A review by mikepage7176
Owning Your Own Shadow: Understanding the Dark Side of the Psyche by Robert A. Johnson

2.0

This was my first time consuming anything Jungian, and maybe I'm not used to it, but it's an odd worldview. There are plenty of interesting concepts that might have been sussed out better, but the author's writings just come off as a bizarre stream of consciousness. He's constantly asserting things with no factual or literary basis. Square pegging into quite a few round holes. As an example, he just states the reason for sexual dreams being conflict or unease in life or something. Then just moves on. Doesn't say why, or speak to variations, or why others might say otherwise. It's grating and hard to handle.

There are a few things worthwhile. But I was usually left frustrated since I wanted a bit more. A deeper dive into how to merge the light and dark would have been helpful. Can we go deeper into Faust and the ego and what not? No. What about ceremony makes society healthy? Dunno...

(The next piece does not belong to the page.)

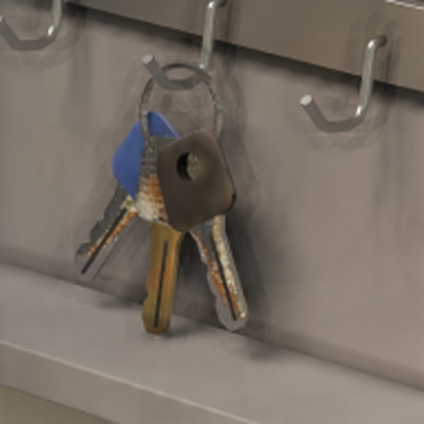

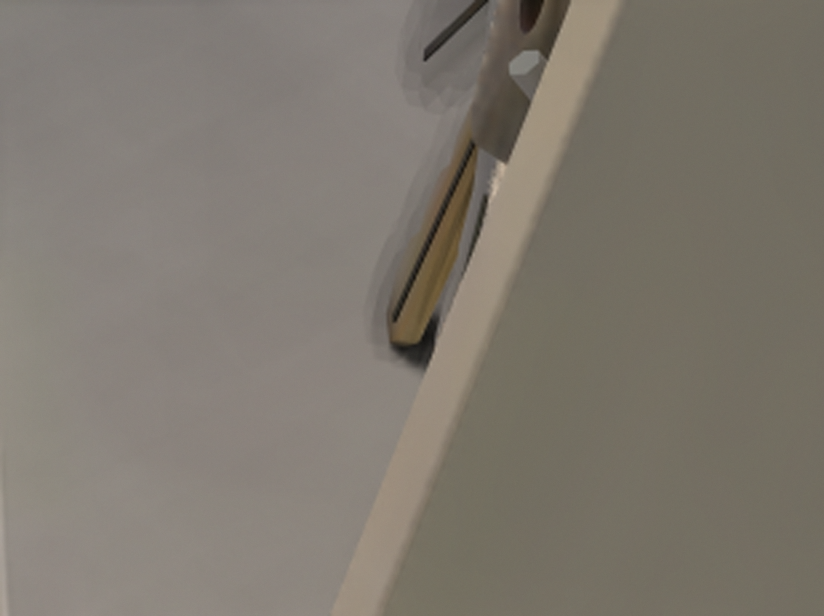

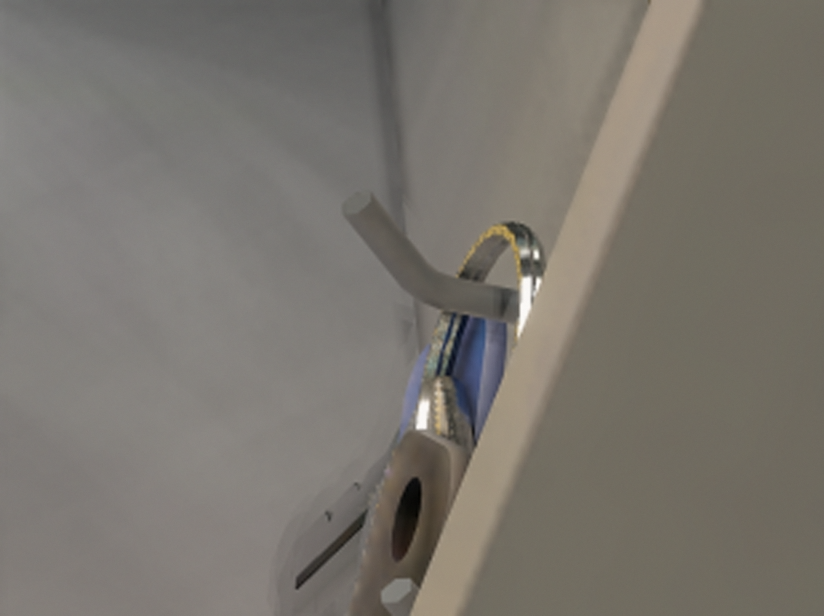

As an aside, I'm a Christian. I found his syncretism annoying. He misreads Scripture so often is distracting, and a speaking to the dark side of the psyche without mentioning things like repentance or redemption just misses the mark for me. You don't rehab the old man, you put him to death.

Some nuggets that may get you contemplative don't do much to bring this up to anything more than a few underlined passages in a dull write up. Thank God it was short.